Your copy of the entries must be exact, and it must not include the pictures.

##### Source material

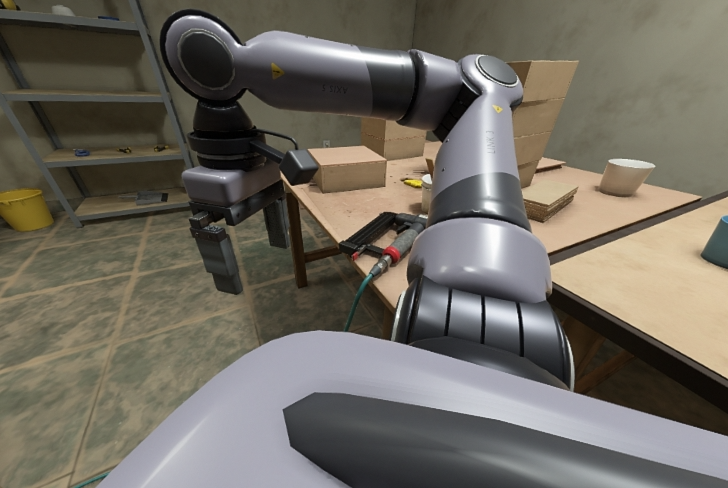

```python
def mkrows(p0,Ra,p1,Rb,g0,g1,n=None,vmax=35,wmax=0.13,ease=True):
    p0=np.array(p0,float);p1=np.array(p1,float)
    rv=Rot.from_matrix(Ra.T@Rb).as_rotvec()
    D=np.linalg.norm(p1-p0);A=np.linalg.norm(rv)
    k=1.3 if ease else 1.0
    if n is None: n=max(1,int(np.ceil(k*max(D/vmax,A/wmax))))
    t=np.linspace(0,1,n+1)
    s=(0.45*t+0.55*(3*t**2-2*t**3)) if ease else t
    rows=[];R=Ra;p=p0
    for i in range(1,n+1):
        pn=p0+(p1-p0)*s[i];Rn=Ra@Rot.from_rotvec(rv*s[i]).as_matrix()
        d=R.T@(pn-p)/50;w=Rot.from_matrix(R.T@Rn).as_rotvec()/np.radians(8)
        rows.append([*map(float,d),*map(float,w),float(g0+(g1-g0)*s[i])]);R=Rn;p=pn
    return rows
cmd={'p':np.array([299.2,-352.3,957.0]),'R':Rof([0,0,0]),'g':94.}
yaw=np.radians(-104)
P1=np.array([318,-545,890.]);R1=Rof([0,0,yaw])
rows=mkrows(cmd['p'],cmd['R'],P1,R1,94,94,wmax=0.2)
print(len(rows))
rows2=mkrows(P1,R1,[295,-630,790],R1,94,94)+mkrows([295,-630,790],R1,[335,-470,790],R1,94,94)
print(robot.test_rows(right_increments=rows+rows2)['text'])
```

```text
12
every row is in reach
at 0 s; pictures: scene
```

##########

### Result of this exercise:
```python
def mkrows(p0,Ra,p1,Rb,g0,g1,n=None,vmax=35,wmax=0.13,ease=True):
    p0=np.array(p0,float);p1=np.array(p1,float)
    rv=Rot.from_matrix(Ra.T@Rb).as_rotvec()
    D=np.linalg.norm(p1-p0);A=np.linalg.norm(rv)
    k=1.3 if ease else 1.0
    if n is None: n=max(1,int(np.ceil(k*max(D/vmax,A/wmax))))
    t=np.linspace(0,1,n+1)
    s=(0.45*t+0.55*(3*t**2-2*t**3)) if ease else t
    rows=[];R=Ra;p=p0
    for i in range(1,n+1):
        pn=p0+(p1-p0)*s[i];Rn=Ra@Rot.from_rotvec(rv*s[i]).as_matrix()
        d=R.T@(pn-p)/50;w=Rot.from_matrix(R.T@Rn).as_rotvec()/np.radians(8)
        rows.append([*map(float,d),*map(float,w),float(g0+(g1-g0)*s[i])]);R=Rn;p=pn
    return rows
cmd={'p':np.array([299.2,-352.3,957.0]),'R':Rof([0,0,0]),'g':94.}
yaw=np.radians(-104)
P1=np.array([318,-545,890.]);R1=Rof([0,0,yaw])
rows=mkrows(cmd['p'],cmd['R'],P1,R1,94,94,wmax=0.2)
print(len(rows))
rows2=mkrows(P1,R1,[295,-630,790],R1,94,94)+mkrows([295,-630,790],R1,[335,-470,790],R1,94,94)
print(robot.test_rows(right_increments=rows+rows2)['text'])
```

```text
12
every row is in reach
at 0 s; pictures: scene
```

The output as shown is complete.